Неужели Виткевичам не хватает доходов с имений?! – поразился Глеб невольно, но тут же понял – видимо, да, не хватает. Да и какие там доходы, они и были-то почти что застенковая шляхта, пара вёсок с полями, сабля да конь, вот и всё имение. Да во́йны, да разорения, да ссылка Янека, да смерть пана Викторина…
Возможно, больше всего тут не хватало твёрдой мужской руки.
Молодой лакей вновь возник на крыльце, придерживая дверь отворённой:
– Госпожа… – он некоторое время поколебался, словно не решаясь сказать то, что ему было велено, потом всё-таки сказал. – Госпожа больна и никого не принимает…
Ясно.
Глеб помедлил несколько мгновений, прежде чем повернуться, поискал какие-то слова, но не нашёл.

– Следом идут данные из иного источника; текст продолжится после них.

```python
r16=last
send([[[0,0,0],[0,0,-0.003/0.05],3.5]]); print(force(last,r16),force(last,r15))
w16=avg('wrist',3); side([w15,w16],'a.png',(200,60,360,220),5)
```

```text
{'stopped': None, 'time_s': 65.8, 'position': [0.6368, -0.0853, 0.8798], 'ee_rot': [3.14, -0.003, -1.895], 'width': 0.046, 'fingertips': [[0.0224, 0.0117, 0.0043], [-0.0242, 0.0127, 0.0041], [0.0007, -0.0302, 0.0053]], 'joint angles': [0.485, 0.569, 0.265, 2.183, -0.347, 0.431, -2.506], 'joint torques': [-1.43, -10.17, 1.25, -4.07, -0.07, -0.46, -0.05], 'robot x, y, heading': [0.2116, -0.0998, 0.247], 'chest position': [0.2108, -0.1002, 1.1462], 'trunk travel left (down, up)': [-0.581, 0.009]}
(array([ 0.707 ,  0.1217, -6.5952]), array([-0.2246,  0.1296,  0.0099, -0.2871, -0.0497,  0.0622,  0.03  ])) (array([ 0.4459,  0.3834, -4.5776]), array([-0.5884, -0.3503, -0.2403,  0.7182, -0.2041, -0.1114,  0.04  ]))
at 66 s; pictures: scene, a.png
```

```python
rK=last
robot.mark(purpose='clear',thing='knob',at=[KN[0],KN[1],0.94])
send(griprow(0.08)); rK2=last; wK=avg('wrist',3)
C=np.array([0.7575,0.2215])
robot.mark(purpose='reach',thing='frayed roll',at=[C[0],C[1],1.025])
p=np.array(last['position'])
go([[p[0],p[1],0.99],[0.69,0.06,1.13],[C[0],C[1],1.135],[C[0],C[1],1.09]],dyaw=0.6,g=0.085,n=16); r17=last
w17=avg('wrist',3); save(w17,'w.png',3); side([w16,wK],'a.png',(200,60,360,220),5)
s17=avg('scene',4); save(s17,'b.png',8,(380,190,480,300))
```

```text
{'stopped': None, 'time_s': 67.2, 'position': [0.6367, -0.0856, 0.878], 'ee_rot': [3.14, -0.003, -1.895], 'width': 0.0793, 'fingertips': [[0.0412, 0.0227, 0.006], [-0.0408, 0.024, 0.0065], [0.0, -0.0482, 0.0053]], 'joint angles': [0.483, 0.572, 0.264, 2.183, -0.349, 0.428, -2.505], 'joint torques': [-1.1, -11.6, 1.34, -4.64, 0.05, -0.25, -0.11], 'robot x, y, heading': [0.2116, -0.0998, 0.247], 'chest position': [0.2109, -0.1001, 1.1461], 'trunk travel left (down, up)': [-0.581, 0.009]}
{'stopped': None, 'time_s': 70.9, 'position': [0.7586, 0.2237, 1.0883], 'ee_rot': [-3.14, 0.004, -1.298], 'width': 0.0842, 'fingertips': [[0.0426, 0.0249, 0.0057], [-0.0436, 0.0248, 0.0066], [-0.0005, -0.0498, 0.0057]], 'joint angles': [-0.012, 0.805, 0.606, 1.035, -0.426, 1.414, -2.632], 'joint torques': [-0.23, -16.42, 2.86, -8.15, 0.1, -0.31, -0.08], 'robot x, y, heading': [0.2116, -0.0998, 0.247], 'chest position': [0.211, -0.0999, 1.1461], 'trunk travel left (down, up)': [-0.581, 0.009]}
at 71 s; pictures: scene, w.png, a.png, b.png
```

Мать Янека не хотела его видеть.
Ну и правильно. А с чего ей хотеть-то? Янека арестовали, а его нет. Янек тянет лямку где-то на Урале в рядовых солдатах (по слухам!), а он – здесь, дома, вполне благополучен, скоро и офицером станет. Мужа её убил его, Глебов, опекун, именно из-за того, что хотел пан Викторин сам стать опекуном Невзоровичей. С чего бы ей, пани Анне, хотеть видеть его, Глеба Невзоровича?
Правильно.
Данила, видимо, что-то расслышал даже от конюшни. Остановился, придерживая коней, остановил и руку на деревянном засове просевших конюшенных ворот – кажется, пора коней вести и обратно, ехать в Невзоры несолоно хлебавши, как говорят русские.
Но почти тут же следом за лакеем на крыльцо выскочила девушка, почти девочка ещё (лет четырнадцать, не больше! – мгновенно отметил про себя Невзорович) в длинном платье-рединготе с широким отложным воротником и жгутами поперёк груди – синий лён, высоко подвязанный пояс, кружева на вороте. Скромно, если не сказать, бедно, но со вкусом. Набрасывая на голову потемнелый капор и завязывая ленты под подбородком, она бросила лакею:
– Оставь, Лешек, я сама. Помоги лучше слуге пана Невзоровича и угости его в лакейской.